La législation en question a fait l'objet de nombreuses critiques et opinions négatives, notamment de la part d'organes tels que la Commission nationale consultative des droits de l'homme. A mon sens, ses dispositions sont libellées de manière tellement vague et générale que la " qualité de la loi " peut être mise en cause dans le cadre d'un examen conduit sur le terrain de l'article 8 de la Convention. Il apparaîtrait que, dès lors qu'il est établi qu'une personne - n'importe qui - a, par aide directe ou indirecte, facilité ou tenté de faciliter le séjour irrégulier d'un immigré en France, les conditions de l'infraction ont été réunies, appelant une condamnation.

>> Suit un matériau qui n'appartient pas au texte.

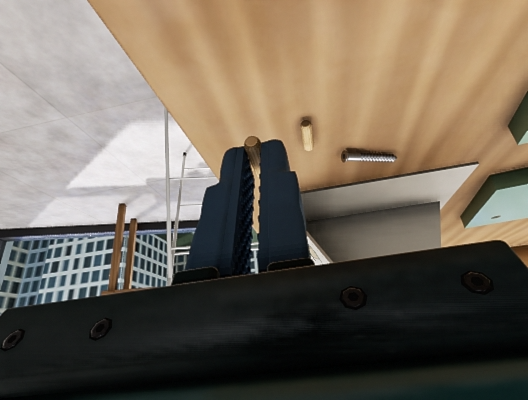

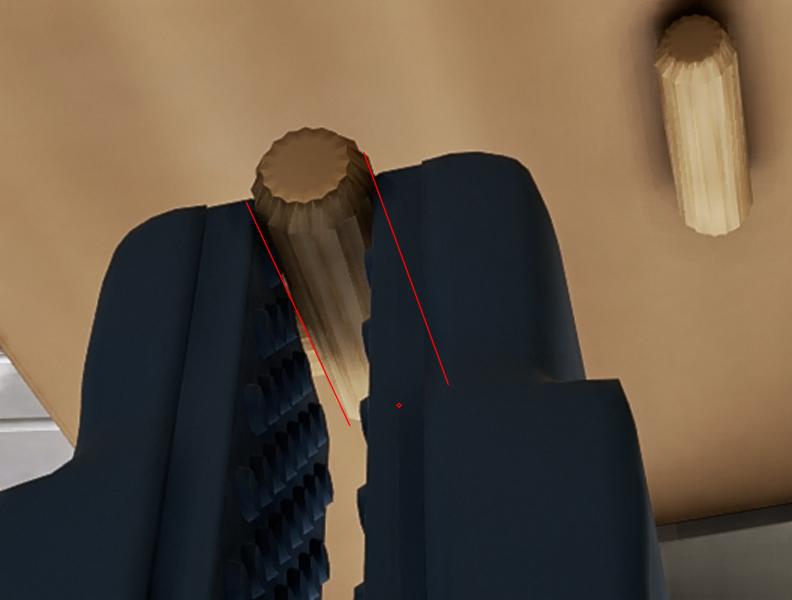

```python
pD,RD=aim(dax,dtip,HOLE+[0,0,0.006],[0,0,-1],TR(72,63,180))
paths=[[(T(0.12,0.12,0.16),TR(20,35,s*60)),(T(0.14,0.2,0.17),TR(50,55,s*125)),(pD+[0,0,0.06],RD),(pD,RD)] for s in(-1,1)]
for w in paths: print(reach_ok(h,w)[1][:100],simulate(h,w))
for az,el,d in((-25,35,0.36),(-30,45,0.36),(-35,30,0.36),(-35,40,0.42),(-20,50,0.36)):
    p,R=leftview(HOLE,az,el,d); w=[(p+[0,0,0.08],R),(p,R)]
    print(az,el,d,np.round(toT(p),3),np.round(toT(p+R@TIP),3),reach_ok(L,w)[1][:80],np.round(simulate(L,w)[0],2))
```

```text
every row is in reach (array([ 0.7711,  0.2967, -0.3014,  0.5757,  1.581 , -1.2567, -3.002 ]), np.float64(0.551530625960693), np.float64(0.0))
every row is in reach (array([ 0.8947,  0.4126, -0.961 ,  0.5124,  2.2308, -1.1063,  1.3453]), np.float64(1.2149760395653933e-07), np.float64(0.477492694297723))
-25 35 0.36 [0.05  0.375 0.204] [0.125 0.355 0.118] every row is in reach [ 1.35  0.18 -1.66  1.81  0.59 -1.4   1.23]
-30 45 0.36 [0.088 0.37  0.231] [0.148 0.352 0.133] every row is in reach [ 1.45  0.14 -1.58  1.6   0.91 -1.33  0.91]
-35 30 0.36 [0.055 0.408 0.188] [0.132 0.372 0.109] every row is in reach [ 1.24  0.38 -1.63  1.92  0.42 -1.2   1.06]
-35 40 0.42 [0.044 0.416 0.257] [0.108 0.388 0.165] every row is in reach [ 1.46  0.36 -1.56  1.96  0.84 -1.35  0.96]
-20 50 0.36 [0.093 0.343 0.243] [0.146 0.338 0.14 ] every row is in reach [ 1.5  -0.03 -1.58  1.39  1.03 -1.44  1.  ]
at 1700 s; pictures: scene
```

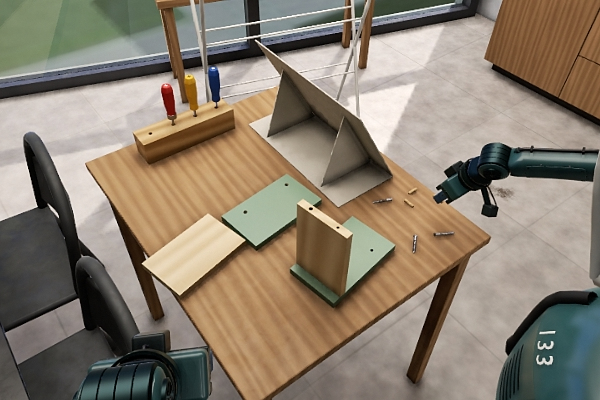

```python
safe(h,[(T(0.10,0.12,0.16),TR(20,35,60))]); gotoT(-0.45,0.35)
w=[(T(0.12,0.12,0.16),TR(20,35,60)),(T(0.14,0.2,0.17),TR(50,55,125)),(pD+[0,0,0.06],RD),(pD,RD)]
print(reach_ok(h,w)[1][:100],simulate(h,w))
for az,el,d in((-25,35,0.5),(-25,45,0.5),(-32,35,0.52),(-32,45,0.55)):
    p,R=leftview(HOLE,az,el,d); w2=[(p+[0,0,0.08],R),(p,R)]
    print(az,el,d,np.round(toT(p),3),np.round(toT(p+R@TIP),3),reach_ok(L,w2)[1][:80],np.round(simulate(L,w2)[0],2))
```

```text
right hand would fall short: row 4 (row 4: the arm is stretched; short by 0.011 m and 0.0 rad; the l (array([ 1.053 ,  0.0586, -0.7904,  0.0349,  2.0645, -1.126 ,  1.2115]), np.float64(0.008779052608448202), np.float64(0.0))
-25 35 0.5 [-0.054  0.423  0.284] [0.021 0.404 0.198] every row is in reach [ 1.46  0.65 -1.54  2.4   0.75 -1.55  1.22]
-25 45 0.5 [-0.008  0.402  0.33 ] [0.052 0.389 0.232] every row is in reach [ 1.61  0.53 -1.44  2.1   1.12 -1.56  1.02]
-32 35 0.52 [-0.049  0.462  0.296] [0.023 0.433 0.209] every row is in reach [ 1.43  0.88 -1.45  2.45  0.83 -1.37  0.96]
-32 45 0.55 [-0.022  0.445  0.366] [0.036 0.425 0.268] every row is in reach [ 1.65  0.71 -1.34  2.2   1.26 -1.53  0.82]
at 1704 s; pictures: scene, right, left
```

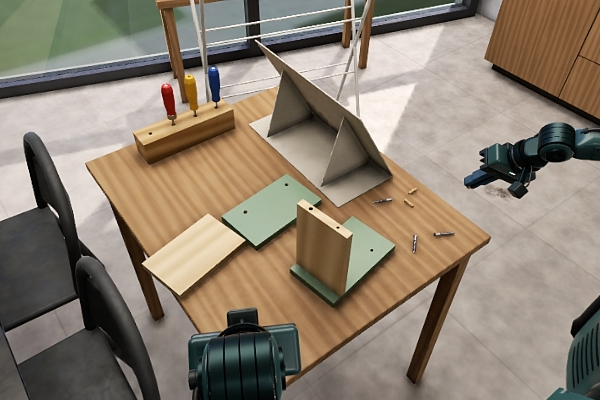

Mais que veut dire " aider " ou " faciliter " le séjour irrégulier d'un immigré ? Lui acheter une carte téléphonique grâce à laquelle il pourra appeler chez lui, lui offrir un pull-over chaud ou un bol de soupe en hiver ou l'héberger un soir de Noël , est-ce " aider " ou " faciliter " - directement ou indirectement - son séjour en France ? Rien dans la législation n'indique le contraire ni ne permet au juge de tenir compte de motifs humanitaires lorsqu'il statue sur la culpabilité d'une personne poursuivie sur la base de ces dispositions. La condamnation du requérant en l'espèce en est une illustration et montre que la qualité de la loi en cause est pour le moins problématique. A mes yeux, ses dispositions trop générales et sans nuances sont incompatibles avec le respect des droits de l'homme dans un Etat régi par la prééminence du droit.